Putin-22, Heartless Covid-19 Successor, Proves More Deadly—Excerpts
 
 

1

Back in February 2022 we all saw these images of women and children crowding onto trains, their husbands or mates standing nearby, all at the emotional breaking point. Anxiety was palpable. What was going to happen? Would I ever see him or her again? Kids wore worried, confused expressions. She is holding back tears because, “I don’t want my kids to see me crying.” And those without kids were losing it, regaining control, then losing it again. You cannot watch this scene without losing control yourself. From happy to sad, from smiling good health to tragedy.


One self-aggrandizing Monster, however, could care less. He could probably watch a person choke to death and it would not move him to offer assistance. He is the Tin Man who does not want a heart.

But now, five months later, some of these women and their children were returning. I got on the train to Kyiv at Warsaw, Poland, and at Chelm we crossed the border into Ukraine.


2


She was a nice young woman and a little calmer than “mom.” I don’t know the story but I think that “mom” had suffered more stress while fleeing the “Monster.” Maybe she had more to lose and more to protect.
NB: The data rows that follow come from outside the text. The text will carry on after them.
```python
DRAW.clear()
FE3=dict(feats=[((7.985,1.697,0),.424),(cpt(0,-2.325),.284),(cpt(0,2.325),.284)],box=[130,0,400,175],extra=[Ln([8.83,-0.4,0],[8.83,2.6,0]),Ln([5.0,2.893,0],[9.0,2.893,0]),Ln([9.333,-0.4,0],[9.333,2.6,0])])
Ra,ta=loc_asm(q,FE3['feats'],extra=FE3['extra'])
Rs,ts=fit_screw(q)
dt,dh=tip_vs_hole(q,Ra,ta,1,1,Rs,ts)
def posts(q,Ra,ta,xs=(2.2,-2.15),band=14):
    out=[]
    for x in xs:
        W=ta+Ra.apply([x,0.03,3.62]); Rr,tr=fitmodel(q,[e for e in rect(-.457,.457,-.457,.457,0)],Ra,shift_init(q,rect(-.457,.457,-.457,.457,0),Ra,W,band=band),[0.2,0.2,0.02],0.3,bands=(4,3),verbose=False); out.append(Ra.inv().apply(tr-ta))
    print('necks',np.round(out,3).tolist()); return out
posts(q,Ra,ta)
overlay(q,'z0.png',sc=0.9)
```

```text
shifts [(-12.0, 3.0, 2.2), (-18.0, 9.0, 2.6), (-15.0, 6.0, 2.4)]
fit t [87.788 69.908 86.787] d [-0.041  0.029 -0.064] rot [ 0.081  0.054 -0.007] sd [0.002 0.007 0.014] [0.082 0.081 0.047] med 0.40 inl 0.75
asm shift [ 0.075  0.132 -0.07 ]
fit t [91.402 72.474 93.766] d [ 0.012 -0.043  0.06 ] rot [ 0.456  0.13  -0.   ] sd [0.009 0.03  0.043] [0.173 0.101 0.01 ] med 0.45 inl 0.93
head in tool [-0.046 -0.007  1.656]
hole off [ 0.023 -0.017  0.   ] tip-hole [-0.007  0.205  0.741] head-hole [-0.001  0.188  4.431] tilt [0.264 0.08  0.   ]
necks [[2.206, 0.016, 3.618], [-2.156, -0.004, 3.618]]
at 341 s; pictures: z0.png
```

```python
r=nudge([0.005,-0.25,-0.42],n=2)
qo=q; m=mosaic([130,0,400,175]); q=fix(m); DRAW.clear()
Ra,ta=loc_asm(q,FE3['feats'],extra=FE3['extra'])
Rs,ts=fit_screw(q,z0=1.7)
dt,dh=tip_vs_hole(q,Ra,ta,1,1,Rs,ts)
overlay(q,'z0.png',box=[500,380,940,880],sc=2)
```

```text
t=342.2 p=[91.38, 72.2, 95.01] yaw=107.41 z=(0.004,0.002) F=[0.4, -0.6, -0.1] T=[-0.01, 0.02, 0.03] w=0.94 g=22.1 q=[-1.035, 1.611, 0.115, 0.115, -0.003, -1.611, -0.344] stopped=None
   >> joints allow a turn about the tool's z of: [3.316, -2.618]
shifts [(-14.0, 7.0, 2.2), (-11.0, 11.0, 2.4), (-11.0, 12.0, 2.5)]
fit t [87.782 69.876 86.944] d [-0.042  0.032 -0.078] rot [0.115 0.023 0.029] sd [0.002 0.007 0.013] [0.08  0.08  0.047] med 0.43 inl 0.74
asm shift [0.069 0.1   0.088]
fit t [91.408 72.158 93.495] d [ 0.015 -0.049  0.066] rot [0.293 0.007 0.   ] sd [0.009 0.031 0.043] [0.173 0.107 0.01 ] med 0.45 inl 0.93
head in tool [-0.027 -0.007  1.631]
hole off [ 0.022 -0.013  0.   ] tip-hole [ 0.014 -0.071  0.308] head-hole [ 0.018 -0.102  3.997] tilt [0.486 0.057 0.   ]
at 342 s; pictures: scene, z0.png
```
Stress doesn’t always go away when the cause is gone; it can be “sticky.”


3

The calm mom with perfect posture, even while sitting, the pink chiffon “dancer,” explained that her little one was just two and had not seen his father for three months. She thought that might explain his fussiness, but I had not asked.

His older brother explained that his younger brother mostly slept during the day and lay awake at night. “He is a bit contrary?” I asked. “Very,” he said and smiled. We began to analyze little brother, a complex, quirky troublemaker, it seemed.


4

The Monster—let’s call him Putin-22, successor to Covid-19—had caused great inconvenience and considerable trauma, but some of it would pass in time. But for others the damage would be more lasting, even permanent. Stress doesn’t always pack up and go home when it is done being stressful. War or Disease, what’s your preference? What’s your form of apocalypse? Covid-19 any day for me; Putin-22 is a mental disease with ill intent; it enjoys your suffering. The more you suffer, the more its ego is boosted. If you die, all the better!


5


I got a cab at the station and went to my hotel, the Bontiak, near the centre of town close to Sophia Cathedral. I had my first look at Kyiv. It was gorgeous! Fine old buildings, beautiful architecture, lovely parks, and located above the Dnieper River. Loathing and lust dictators know. No wonder the Monster wanted to drink her blood!


6

Paulina told me she left at the beginning of the war but then came back. “You can’t think about attacks all the time,” she said. I was just getting used to the air-raid sirens, their low drone and sound of impending doom.


7


I stood on the corner on Volodymyvsk next to “Perfetto” restaurant waiting for my taxi to Bucha. Holding my phone in one hand and tracking the arrival of my taxi, I see my hand shaking. Had I miscalculated something in my character? Was I afraid? Not exactly; I think I was overwhelmed by what I was doing. I took a deep breath and regained some composure. But I had not calculated the personal effect of what I was doing. Bucha was a place of dark deeds. Bucha was where the Russians tied people's hands behind their backs and shot them in the back of the head, raped females fourteen years old and older, and tortured others by pulling out teeth and cutting off ears. Dark deeds, sordid dreams.

8


In Bucha, Viktor at the Viktoria Park Hotel—it had been looted during the occupation—told me he thought the market in downtown Bucha was “closed." He said that if I needed something there was a small market just down the road from the hotel. But when I went there I found it “limited.” The next day I walked to downtown Bucha. Novus, the market there, had been bombed; it was completely gutted inside. Moreover the signs out front had been riddled with holes from large-calibre machine guns, probably from tanks. I took photos. Back at the hotel I showed Viktor the photos of the market. “It’s definitely closed,” I said.

Viktor hesitated, stepped back, then said, “It hurts me to see that. I used to shop there.”

I realized my blunder. It was traumatic to see photos of something you once loved now destroyed.

“It hurts me too,” I said. “I shopped at Novus in Kyiv every day last week. It's a wonderful market.”

We now shared the grief and I was no longer a heartless bastard.

I didn’t show him the bullet holes in the signs. I spared him that insult.